Prevenção da Violência na Primeira Infância

Prevenção da Violência na Primeira Infância

A Semana Nacional de Prevenção da Violência na Primeira Infância acontece entre os dias 12 e 18 de outubro. A violência doméstica, que ocorre na esfera privada, perpetrada por pessoas que deveriam apoiar e proteger crianças e adolescentes, é difícil de ser desvendada, por ser resguardada pela lei do silêncio, pelo medo e pela impunidade de seus agentes.

Ela pode ser praticada de formas variadas, não excludentes entre si, didaticamente classificadas em física, sexual, psicológica, negligência, além de formas específicas.

A violência física implica o uso da força física de forma intencional, com o objetivo de ferir, danificar ou destruir a vítima, deixando ou não marcas evidentes.

A violência sexual caracteriza-se pelo uso de criança ou adolescente para gratificação sexual de adulto ou adolescente mais velho, responsável por ele ou com o qual mantém algum vínculo familiar, de convivência ou confiança.

A violência psicológica compreende toda forma de discriminação, desrespeito, rejeição, depreciação, cobrança ou punição exagerada e utilização da criança ou adolescente para atender às necessidades psíquicas dos adultos.
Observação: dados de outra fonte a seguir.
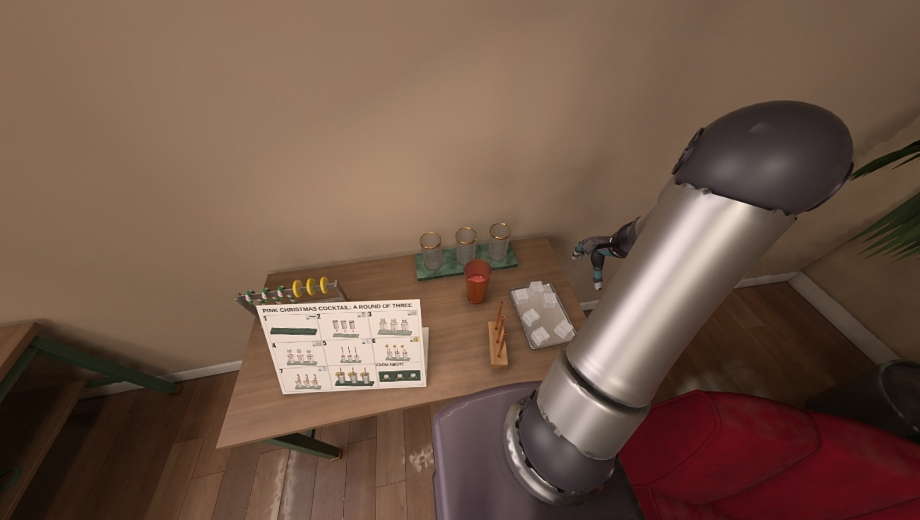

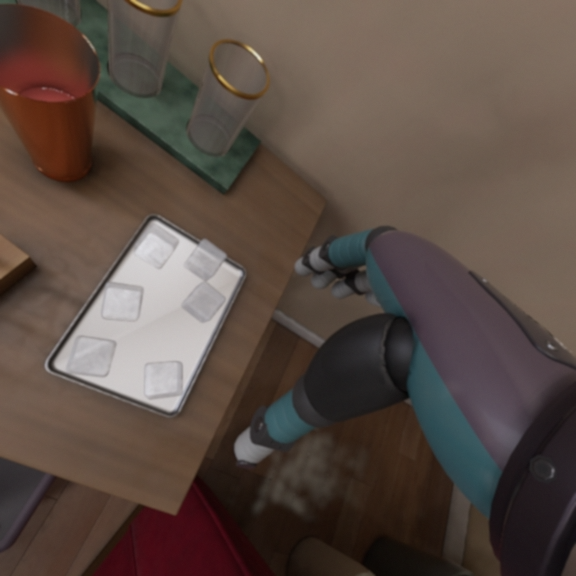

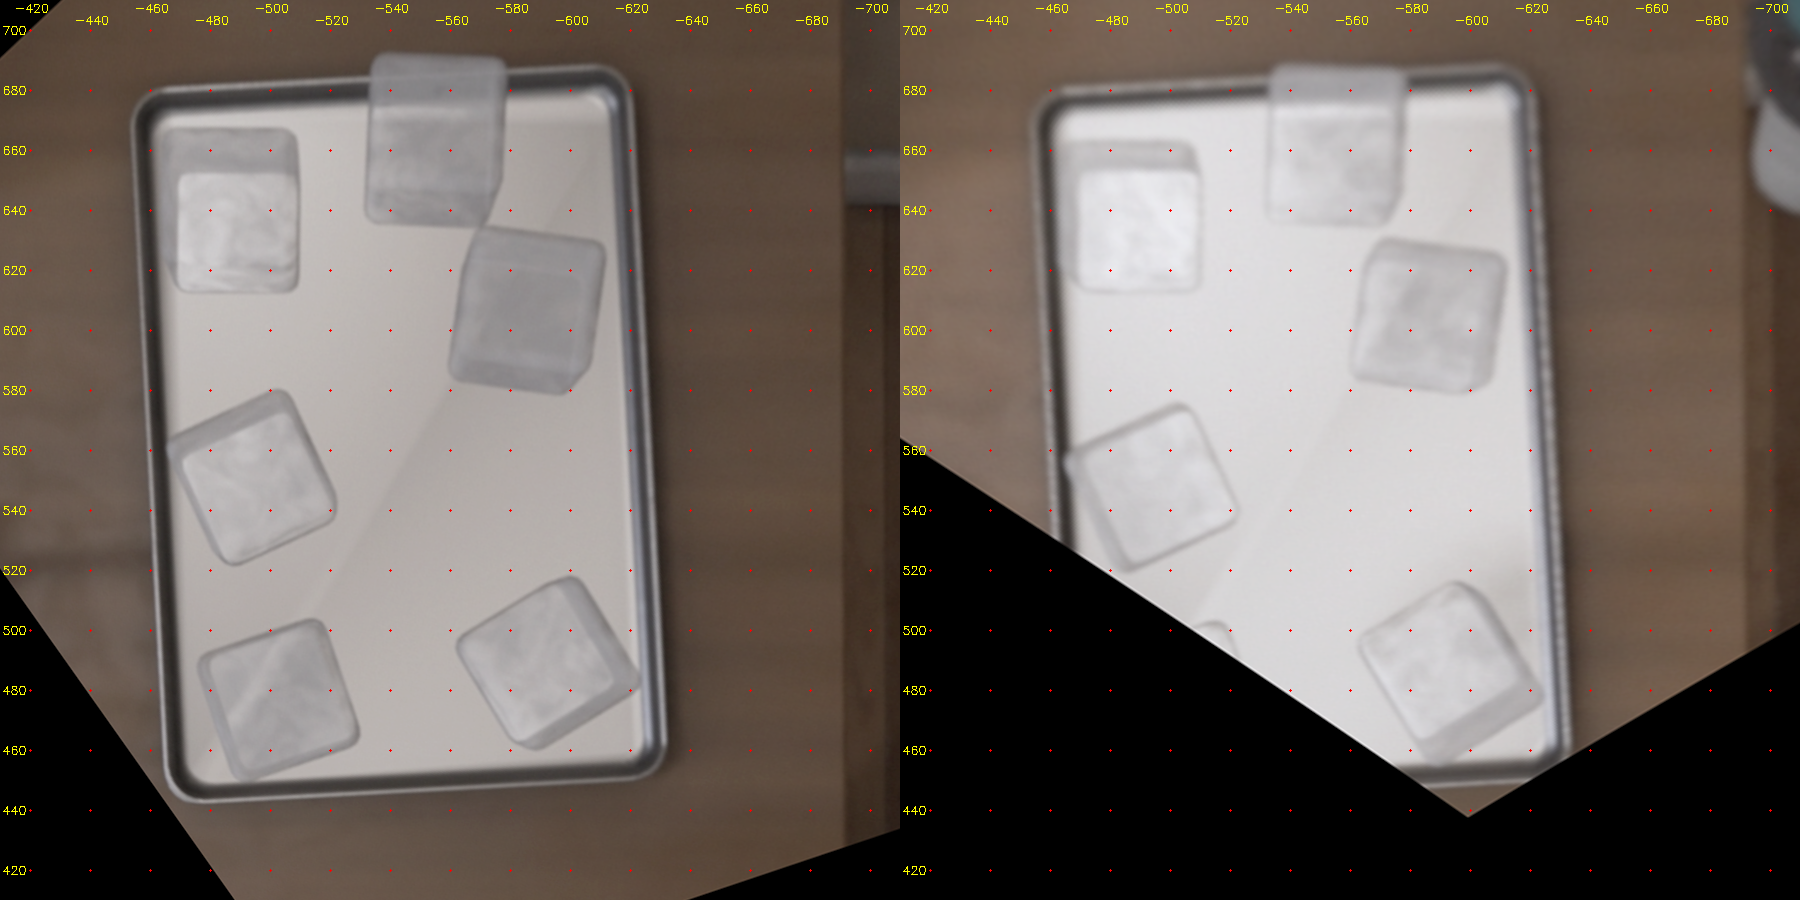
Muitas vezes resulta do despreparo dos pais para educar seus filhos, valendo-se de ameaças, humilhações ou desrespeito como formas culturalmente aprendidas de educar.

A negligência caracteriza-se pela omissão, de forma crônica, em prover as necessidades básicas, como higiene, nutrição, saúde, educação, proteção e afeto, apresentando-se em vários aspectos e níveis de gravidade, sendo o abandono o grau máximo.

Exemplo de forma específica de violência é a síndrome de Munchausen, situação na qual o paciente é trazido para cuidados médicos, mas os sintomas e sinais que apresenta são inventados ou provocados, prática que impõe sofrimentos físicos e psíquicos, como exigência de exames desnecessários e internações por falso pretexto.

Ações de promoção e proteção da saúde física e mental e de prevenção de agravos necessitam caminhar em paralelo às de atendimento já no pré-natal e no de rotina de puericultura (de 0 a 6 meses: mensal; de 6 a 12 meses: bimestral; de 12 a 18 meses: trimestral; de 1,5 a 5 anos: semestral e de 5 a 18 anos: anual).

Quando a violência já ocorreu é porque já houve falha no nosso dever constitucional (artigo 227 da Constituição Federal) de proteger integralmente nossas crianças e adolescentes. Nessa esteira, não podemos tolerar novas falhas.

Para que se consiga reduzir a incidência da violência doméstica contra crianças e adolescentes, deve-se começar fornecendo orientações aos pais, já no período da gestação, para ajudá-los a desenvolver uma percepção real de seus filhos. Discussões sobre vinculação entre pais e filhos, desenvolvimento neuropsicomotor normal, maneiras de ensinar e consequências da violência devem ser estimuladas entre os profissionais de saúde e a comunidade em geral.

A prevenção e o diagnóstico de risco são possíveis e devem estar presentes em todos os atendimentos. Identificar sinais de alerta é uma importante estratégia de prevenção.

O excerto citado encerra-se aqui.